Lord, stir the hearts of Your people to engage in these issues – may our freedom to pray and worship You be protected in every way.
The Rutherford Institute is urging the Fourth U.S. Circuit Court of Appeals to affirm legislative prayers in Forsyth County, North Carolina, as constitutional.
The Board of Commissioners in Forsyth County has a practice of opening its twice-monthly meetings with prayers from various local clergy, but John Whitehead, founder of the Rutherford Institute, tells OneNewsNow the American Civil Liberties Union (ACLU) filed a lawsuit to prohibit the prayers.

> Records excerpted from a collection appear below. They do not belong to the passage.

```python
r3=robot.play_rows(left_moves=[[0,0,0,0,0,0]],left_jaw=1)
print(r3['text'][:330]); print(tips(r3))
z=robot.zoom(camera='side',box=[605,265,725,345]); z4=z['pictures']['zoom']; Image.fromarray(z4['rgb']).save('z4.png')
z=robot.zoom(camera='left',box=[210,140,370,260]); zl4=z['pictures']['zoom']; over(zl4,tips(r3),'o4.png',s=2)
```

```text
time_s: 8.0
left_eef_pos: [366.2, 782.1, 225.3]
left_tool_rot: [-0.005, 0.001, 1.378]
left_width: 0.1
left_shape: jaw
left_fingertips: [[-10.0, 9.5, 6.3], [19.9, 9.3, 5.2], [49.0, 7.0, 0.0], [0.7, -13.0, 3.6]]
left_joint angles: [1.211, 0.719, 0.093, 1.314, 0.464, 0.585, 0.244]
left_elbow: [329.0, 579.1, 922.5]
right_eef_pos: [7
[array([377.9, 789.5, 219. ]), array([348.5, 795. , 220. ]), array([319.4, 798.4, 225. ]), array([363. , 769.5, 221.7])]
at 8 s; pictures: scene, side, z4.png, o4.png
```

“We’re arguing that, especially since this [policy] is so broad — allowing basically anybody to pray — this is clearly constitutional,” he explains. “It’s very much a historic practice. The people who wrote the First Amendment, who put in the Establishment Clause — the clause that’s been interpreted as the so-called ‘separation of church and state’ clause — they allowed chaplains to pray. These are Christian chaplains.”
The ACLU’s complaint is that the majority of prayers are Christian, although that is reflective of the county’s population. But Whitehead argues that “as long as it’s open to other religious viewpoints, and anybody can participate in terms of their religion, it’s so broad that I think this is one case that should be constitutional.”
Even though a lower court ruled the county’s policy unconstitutional, the Rutherford Institute founder hopes the Supreme Court will hear this case and “finally put…to rest” the doctrine that says individuals cannot pray before a city council meeting.